Large numbers of cysts may be discharged in the faeces of an individual. The cysts survive for a few weeks to a few months under moist conditions. Drying kills them. Although monkeys, pigs, dogs and cats are naturally infected with E. histolytica, there is no evidence that shows that they transmit the infection to humans.
Diagnosis
Active trophozoites can be detected by direct examination of the faeces and of biopsy material. Typical amoebic faeces contains exudes, mucus and blood. Formed faeces are of no diagnostic value in amoebiasis. It is possible to distinguish the cysts of E. histolytica from those of E. coli by the number of nuclei.
Control
To prevent contracting amoebiasis, drinking water should always be boiled. Water provided by municipalities is usually chlorinated. Boiling drinking water, even piped water in urban centres is important unless one is quite sure that it is safe to drink it unboiled.
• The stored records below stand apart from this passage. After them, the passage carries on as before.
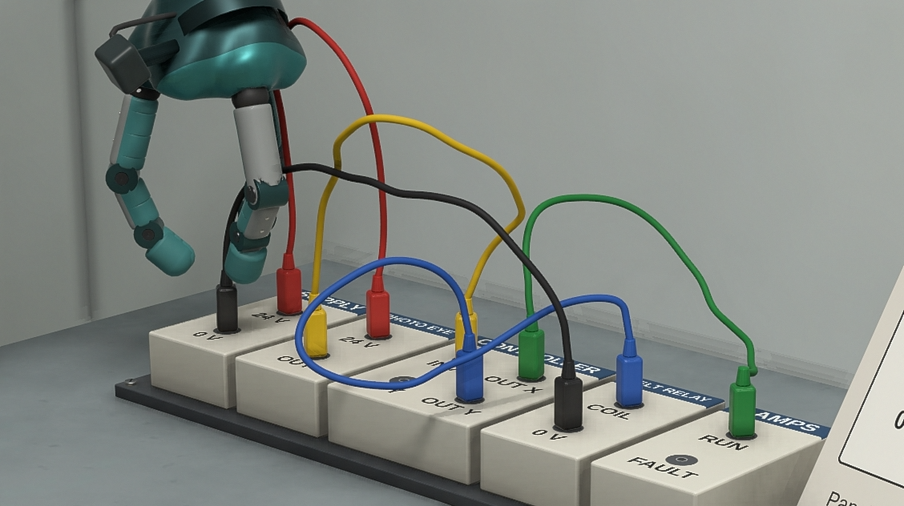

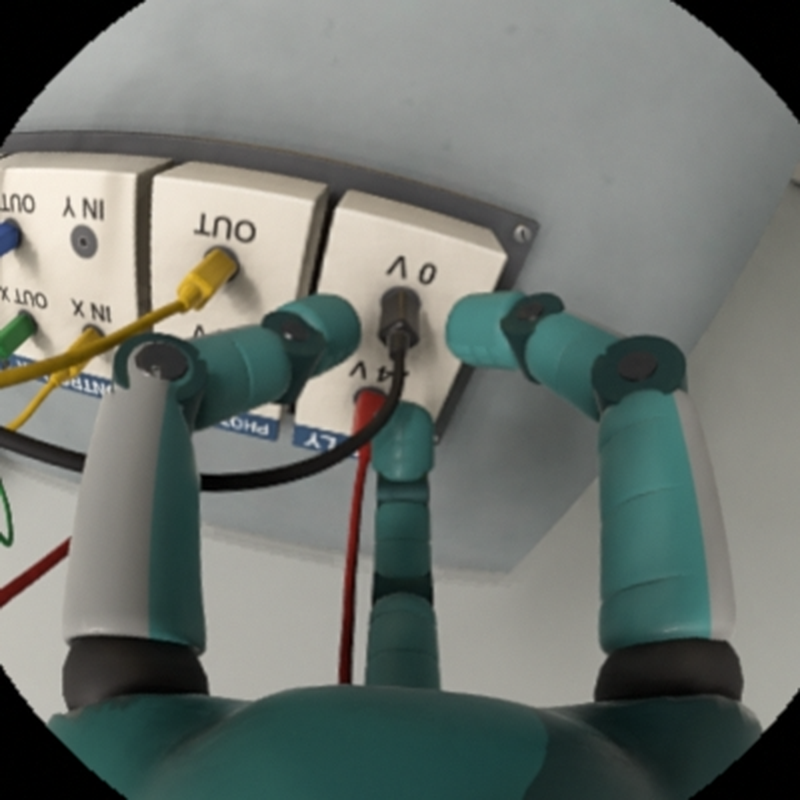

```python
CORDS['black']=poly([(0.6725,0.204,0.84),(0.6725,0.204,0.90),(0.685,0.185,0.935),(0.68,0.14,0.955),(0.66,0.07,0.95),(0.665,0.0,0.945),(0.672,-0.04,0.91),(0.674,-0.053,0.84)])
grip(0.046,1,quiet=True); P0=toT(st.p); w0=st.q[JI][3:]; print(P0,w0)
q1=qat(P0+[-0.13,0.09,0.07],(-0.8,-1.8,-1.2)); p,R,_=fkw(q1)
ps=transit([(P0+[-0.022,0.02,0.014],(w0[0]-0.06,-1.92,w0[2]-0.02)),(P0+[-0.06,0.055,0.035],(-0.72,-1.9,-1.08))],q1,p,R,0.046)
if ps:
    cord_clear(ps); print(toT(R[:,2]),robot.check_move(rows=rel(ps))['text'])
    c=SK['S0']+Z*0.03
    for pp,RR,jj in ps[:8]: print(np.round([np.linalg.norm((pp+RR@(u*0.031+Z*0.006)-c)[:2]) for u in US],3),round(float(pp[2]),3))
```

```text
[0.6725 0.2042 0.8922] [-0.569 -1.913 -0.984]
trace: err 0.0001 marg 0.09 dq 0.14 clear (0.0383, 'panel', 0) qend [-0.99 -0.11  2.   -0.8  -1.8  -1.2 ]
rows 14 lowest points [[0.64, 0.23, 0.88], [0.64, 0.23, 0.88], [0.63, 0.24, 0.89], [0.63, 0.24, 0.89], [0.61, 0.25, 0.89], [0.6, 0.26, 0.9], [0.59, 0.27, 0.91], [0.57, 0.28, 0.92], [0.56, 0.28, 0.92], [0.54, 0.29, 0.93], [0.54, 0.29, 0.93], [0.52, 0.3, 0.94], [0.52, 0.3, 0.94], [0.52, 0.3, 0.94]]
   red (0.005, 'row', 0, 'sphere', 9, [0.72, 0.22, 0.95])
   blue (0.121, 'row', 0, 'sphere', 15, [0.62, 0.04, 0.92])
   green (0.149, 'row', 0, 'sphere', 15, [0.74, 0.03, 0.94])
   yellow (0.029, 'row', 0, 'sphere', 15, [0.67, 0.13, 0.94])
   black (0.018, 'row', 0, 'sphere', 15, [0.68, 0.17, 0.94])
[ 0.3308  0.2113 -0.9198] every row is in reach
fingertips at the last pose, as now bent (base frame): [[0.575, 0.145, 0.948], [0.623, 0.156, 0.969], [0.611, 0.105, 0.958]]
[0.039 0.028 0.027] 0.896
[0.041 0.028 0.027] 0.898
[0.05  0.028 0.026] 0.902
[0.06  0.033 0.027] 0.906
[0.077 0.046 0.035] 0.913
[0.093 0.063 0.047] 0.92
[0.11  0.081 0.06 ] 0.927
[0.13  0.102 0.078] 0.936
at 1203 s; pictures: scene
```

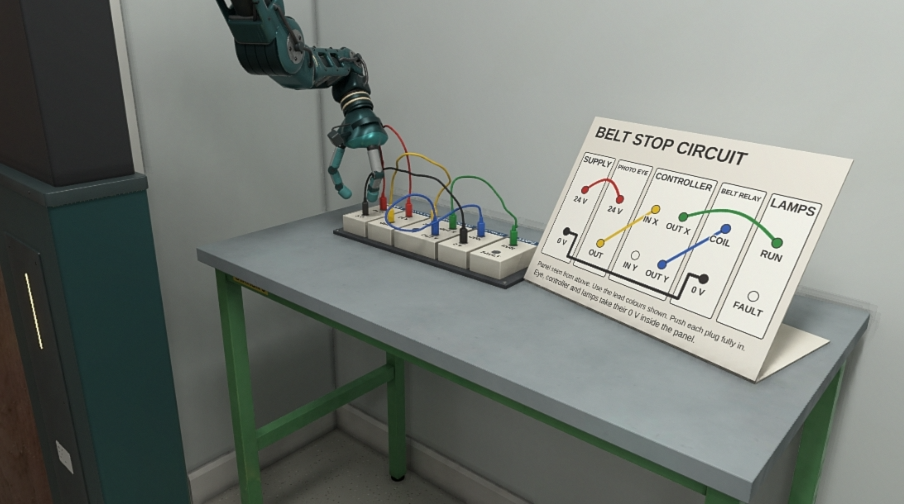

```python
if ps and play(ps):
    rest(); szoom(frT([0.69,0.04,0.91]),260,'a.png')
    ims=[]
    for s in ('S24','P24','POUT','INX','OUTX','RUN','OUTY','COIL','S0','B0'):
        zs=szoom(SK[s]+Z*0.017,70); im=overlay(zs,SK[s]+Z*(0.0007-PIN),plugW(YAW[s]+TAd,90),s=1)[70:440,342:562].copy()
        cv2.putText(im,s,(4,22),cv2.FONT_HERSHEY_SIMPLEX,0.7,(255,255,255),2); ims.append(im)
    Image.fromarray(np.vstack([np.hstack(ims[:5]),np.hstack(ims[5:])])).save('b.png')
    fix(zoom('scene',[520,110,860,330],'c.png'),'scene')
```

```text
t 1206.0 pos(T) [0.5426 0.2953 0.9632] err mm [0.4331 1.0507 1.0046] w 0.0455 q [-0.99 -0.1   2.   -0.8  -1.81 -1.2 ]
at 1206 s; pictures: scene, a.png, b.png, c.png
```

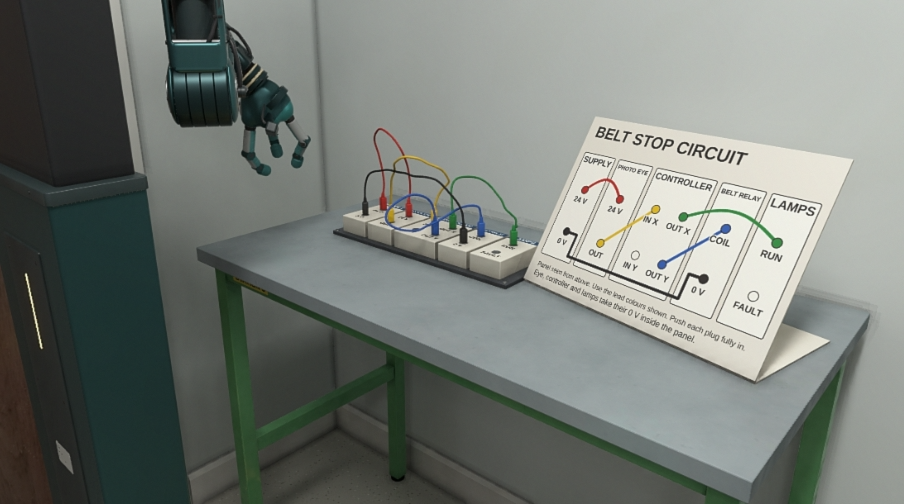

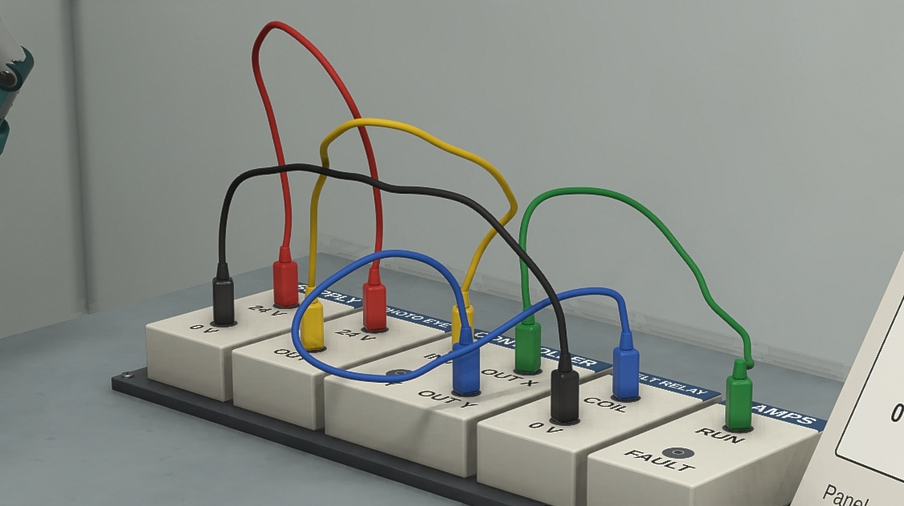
Vegetables should not be eaten raw. Salads should be washed thoroughly before serving. Food handlers can transmit the infection if they do not maintain proper personal hygiene.
Food should be covered to prevent insects landing on it especially houseflies and cockroaches. Disposal of human excreta in toilets and maintenance of personal hygiene limit the spread of infection.
The drug of choice is metronidazole. Alcohol should be avoided while taking this drug. Other drugs include emetine hydrochloride and chloroquine.